Identity Map is another pattern described by Fowler implemented by NHibernate's session. Identity Map ensures that, in scope of one particular session, each row in the database corresponds to at most one object instance returned by the session. It means that is you get object with particular id twice, you will get the exact same instance both times. This guarantee is vital to avoid conflicting changes, where two objects representing the same row would be modified independently and send to the database as part of the same commit.

It is also worth notice that session is serializable. It is another argument that it is not a stupid wrapper around a database connection. Sessions can be temporarily disconnected from database and serialized to a byte array. Later, they can be deserialized, reconnected and function correctly.

Session per call

This is the simplest session management strategy. For each call to the database layer, a new session is created. The corollary of this is you must provide a mechanism to communicate changes between these sessions.

One possibility is to use DTOs (Data Transfer Objects) in the upper layers. After obtaining an entity from the first session, it is mapped to a DTO. The DTO is modified (possibly by the user via user interface) and send back to the data layer. The second session retrieves the same entity, modifies its fields with values from provided DTO and persists the changes.

The second option is to use the same entity instance in all layers. In this case an entity needs to be detached (ISession.Evict()) from the first session and then, after performing modifications, reattached (ISession.Update()) to the second session.

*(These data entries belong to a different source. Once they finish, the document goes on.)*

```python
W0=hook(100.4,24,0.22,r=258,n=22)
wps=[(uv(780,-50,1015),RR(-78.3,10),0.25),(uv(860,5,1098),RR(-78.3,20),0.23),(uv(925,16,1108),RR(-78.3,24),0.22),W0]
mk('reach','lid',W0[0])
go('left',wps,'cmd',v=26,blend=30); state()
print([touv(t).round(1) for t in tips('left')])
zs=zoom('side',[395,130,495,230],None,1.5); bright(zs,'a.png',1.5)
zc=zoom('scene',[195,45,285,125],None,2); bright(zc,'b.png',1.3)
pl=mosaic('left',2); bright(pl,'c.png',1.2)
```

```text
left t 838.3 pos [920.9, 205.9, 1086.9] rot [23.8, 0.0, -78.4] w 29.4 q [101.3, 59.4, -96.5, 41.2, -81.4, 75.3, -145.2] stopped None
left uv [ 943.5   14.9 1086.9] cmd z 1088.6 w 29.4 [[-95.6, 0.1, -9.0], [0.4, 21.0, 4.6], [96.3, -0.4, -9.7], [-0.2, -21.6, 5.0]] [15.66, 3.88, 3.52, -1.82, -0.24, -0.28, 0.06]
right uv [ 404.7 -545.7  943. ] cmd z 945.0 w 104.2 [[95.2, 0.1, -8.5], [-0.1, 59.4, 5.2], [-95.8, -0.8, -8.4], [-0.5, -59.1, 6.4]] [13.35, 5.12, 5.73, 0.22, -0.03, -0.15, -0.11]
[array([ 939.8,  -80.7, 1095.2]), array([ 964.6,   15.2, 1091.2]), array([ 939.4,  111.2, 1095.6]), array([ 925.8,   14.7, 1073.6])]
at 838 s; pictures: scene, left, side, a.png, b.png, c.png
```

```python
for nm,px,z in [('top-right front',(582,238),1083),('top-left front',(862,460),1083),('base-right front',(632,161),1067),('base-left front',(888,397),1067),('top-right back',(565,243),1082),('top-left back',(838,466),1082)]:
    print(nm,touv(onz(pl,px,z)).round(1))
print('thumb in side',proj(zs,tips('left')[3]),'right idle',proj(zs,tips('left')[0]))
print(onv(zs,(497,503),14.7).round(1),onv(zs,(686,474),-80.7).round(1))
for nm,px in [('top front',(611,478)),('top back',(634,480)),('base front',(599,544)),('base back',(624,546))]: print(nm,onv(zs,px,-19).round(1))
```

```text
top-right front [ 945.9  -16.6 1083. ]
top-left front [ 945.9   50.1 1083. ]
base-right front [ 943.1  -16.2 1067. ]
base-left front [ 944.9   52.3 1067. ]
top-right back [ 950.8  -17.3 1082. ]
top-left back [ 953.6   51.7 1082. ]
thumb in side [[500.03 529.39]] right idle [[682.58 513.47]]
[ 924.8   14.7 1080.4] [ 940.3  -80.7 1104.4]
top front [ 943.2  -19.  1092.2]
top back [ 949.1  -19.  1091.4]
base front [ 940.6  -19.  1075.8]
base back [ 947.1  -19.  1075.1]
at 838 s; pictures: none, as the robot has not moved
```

Session per request (ambient)

The more complex strategy is having exactly one session per each requests. Requests can be of various types: HTTP requests in a web application, WCF service calls and processing queued messages. The principle is always the same: session is created at the beginning of the request and disposed at the end. In the meantime, it is bound to some ambient context which allows it to be reachable from anywhere in the codebase.

The ambient context implementation is specific to the actual request type that is used. NHibernates supports out-of-the-box all the common scenarios providing ASP.NET, WCF and plain ThreadStatic ambient contexts.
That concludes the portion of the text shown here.